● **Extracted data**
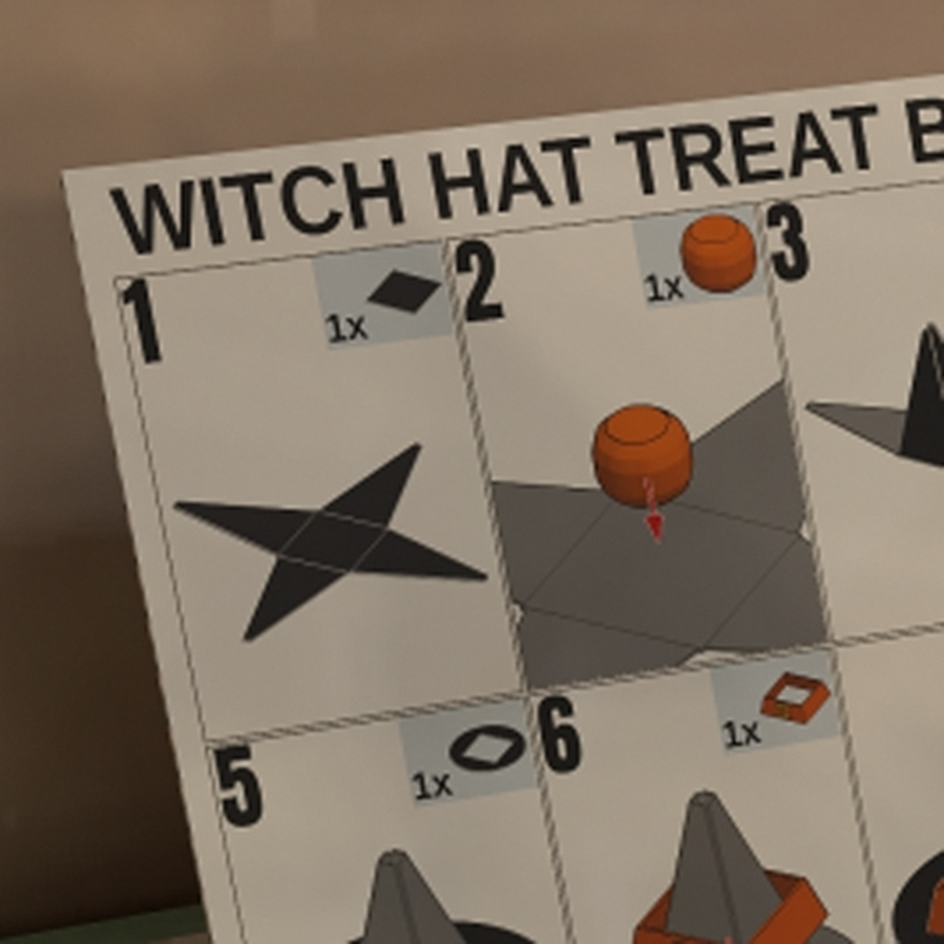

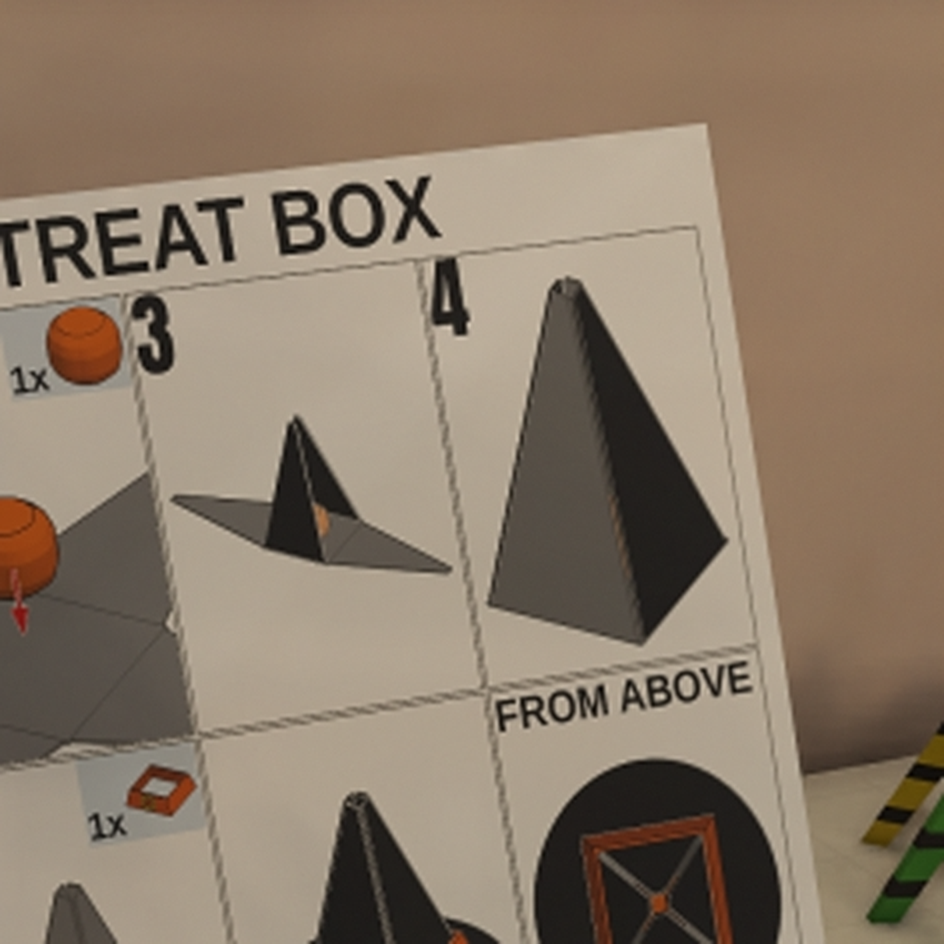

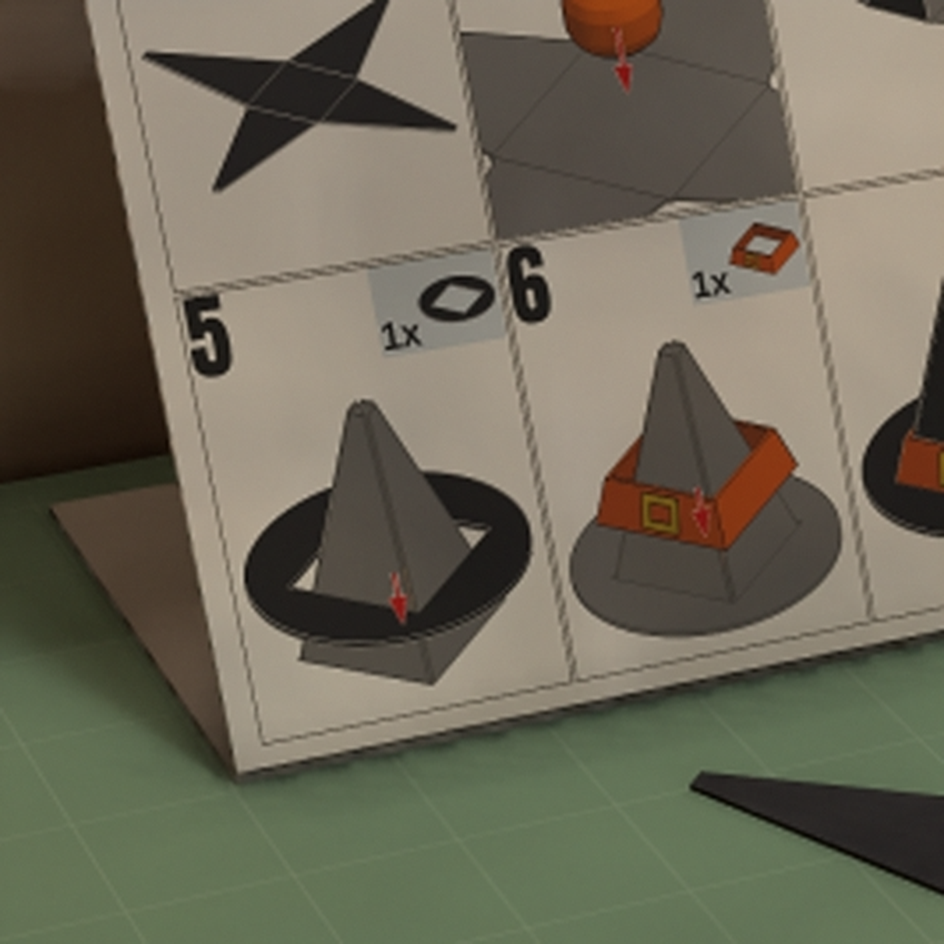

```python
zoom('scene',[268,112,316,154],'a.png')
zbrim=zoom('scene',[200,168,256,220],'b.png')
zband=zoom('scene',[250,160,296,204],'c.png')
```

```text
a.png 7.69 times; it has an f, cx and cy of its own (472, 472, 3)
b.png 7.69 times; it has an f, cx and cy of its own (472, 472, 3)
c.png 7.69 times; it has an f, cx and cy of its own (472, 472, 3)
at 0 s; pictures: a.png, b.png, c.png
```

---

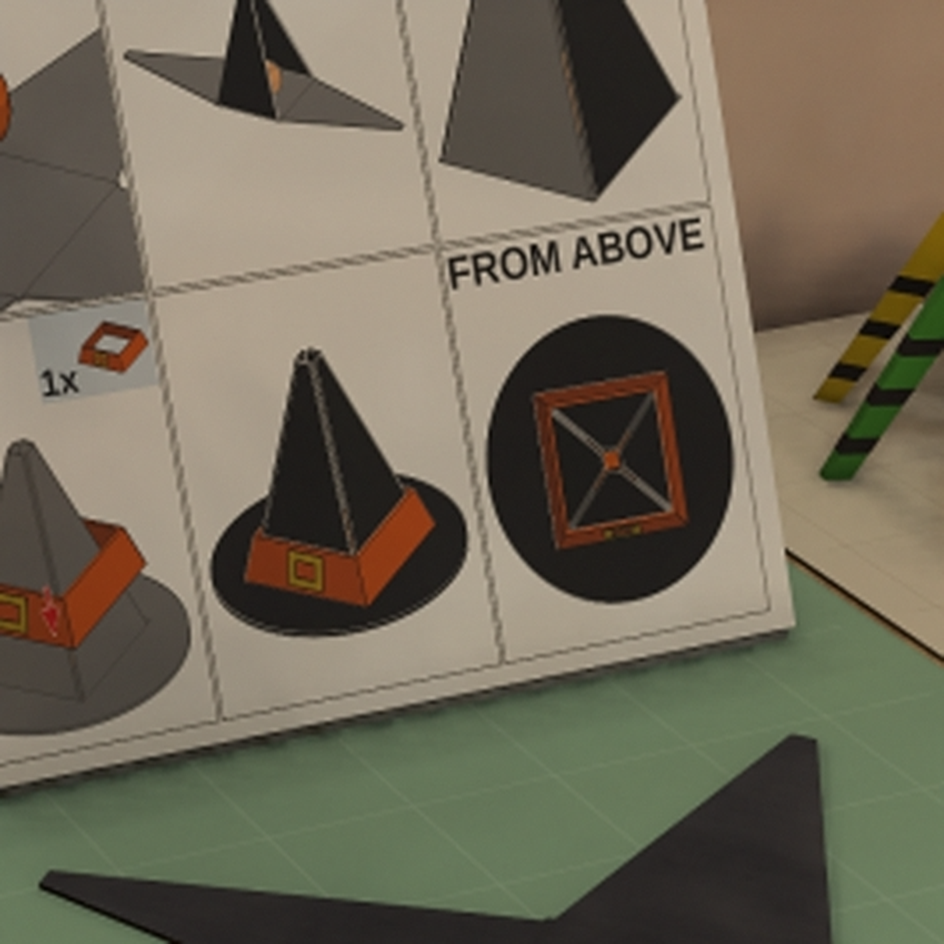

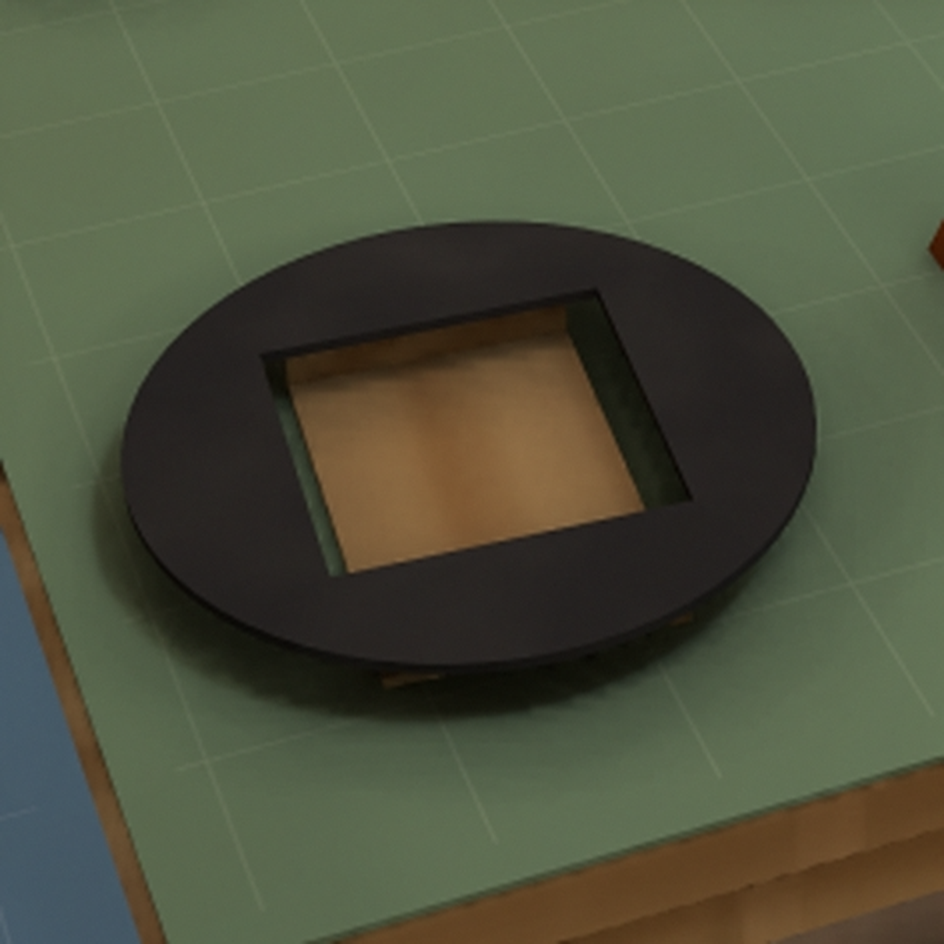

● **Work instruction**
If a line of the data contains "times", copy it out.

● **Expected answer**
a.png 7.69 times; it has an f, cx and cy of its own (472, 472, 3)
b.png 7.69 times; it has an f, cx and cy of its own (472, 472, 3)
c.png 7.69 times; it has an f, cx and cy of its own (472, 472, 3)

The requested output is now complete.